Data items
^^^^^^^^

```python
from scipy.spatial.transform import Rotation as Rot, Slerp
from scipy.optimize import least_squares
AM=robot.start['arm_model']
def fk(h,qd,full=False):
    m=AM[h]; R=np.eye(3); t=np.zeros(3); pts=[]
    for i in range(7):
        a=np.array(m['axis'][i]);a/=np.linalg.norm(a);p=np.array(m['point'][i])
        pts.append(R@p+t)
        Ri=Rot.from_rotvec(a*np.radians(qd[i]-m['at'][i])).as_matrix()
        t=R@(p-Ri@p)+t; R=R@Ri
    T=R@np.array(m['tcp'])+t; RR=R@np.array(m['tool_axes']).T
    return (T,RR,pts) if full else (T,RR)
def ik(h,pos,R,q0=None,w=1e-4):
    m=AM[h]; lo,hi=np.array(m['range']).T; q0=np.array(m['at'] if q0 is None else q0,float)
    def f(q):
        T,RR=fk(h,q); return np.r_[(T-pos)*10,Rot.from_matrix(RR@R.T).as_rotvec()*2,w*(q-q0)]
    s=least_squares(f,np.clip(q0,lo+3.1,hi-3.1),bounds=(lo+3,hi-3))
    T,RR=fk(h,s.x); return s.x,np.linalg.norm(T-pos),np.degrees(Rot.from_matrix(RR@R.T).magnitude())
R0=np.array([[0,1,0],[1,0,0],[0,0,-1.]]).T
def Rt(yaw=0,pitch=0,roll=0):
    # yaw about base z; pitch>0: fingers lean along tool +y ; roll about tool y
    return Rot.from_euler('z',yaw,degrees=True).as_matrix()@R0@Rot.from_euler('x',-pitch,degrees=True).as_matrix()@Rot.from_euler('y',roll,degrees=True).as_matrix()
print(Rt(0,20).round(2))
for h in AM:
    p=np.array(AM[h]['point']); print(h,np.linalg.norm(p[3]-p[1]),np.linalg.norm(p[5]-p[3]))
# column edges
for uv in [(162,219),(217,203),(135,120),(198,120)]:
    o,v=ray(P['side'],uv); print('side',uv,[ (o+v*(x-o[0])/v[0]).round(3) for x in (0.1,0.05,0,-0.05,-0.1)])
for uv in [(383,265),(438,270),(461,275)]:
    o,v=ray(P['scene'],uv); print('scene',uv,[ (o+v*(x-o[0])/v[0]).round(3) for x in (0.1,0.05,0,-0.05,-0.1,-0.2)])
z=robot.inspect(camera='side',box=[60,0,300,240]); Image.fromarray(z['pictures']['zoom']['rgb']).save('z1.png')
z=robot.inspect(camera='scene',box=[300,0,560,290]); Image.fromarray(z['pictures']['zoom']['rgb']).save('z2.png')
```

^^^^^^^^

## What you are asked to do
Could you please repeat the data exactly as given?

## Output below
```python
from scipy.spatial.transform import Rotation as Rot, Slerp
from scipy.optimize import least_squares
AM=robot.start['arm_model']
def fk(h,qd,full=False):
    m=AM[h]; R=np.eye(3); t=np.zeros(3); pts=[]
    for i in range(7):
        a=np.array(m['axis'][i]);a/=np.linalg.norm(a);p=np.array(m['point'][i])
        pts.append(R@p+t)
        Ri=Rot.from_rotvec(a*np.radians(qd[i]-m['at'][i])).as_matrix()
        t=R@(p-Ri@p)+t; R=R@Ri
    T=R@np.array(m['tcp'])+t; RR=R@np.array(m['tool_axes']).T
    return (T,RR,pts) if full else (T,RR)
def ik(h,pos,R,q0=None,w=1e-4):
    m=AM[h]; lo,hi=np.array(m['range']).T; q0=np.array(m['at'] if q0 is None else q0,float)
    def f(q):
        T,RR=fk(h,q); return np.r_[(T-pos)*10,Rot.from_matrix(RR@R.T).as_rotvec()*2,w*(q-q0)]
    s=least_squares(f,np.clip(q0,lo+3.1,hi-3.1),bounds=(lo+3,hi-3))
    T,RR=fk(h,s.x); return s.x,np.linalg.norm(T-pos),np.degrees(Rot.from_matrix(RR@R.T).magnitude())
R0=np.array([[0,1,0],[1,0,0],[0,0,-1.]]).T
def Rt(yaw=0,pitch=0,roll=0):
    # yaw about base z; pitch>0: fingers lean along tool +y ; roll about tool y
    return Rot.from_euler('z',yaw,degrees=True).as_matrix()@R0@Rot.from_euler('x',-pitch,degrees=True).as_matrix()@Rot.from_euler('y',roll,degrees=True).as_matrix()
print(Rt(0,20).round(2))
for h in AM:
    p=np.array(AM[h]['point']); print(h,np.linalg.norm(p[3]-p[1]),np.linalg.norm(p[5]-p[3]))
# column edges
for uv in [(162,219),(217,203),(135,120),(198,120)]:
    o,v=ray(P['side'],uv); print('side',uv,[ (o+v*(x-o[0])/v[0]).round(3) for x in (0.1,0.05,0,-0.05,-0.1)])
for uv in [(383,265),(438,270),(461,275)]:
    o,v=ray(P['scene'],uv); print('scene',uv,[ (o+v*(x-o[0])/v[0]).round(3) for x in (0.1,0.05,0,-0.05,-0.1,-0.2)])
z=robot.inspect(camera='side',box=[60,0,300,240]); Image.fromarray(z['pictures']['zoom']['rgb']).save('z1.png')
z=robot.inspect(camera='scene',box=[300,0,560,290]); Image.fromarray(z['pictures']['zoom']['rgb']).save('z2.png')
```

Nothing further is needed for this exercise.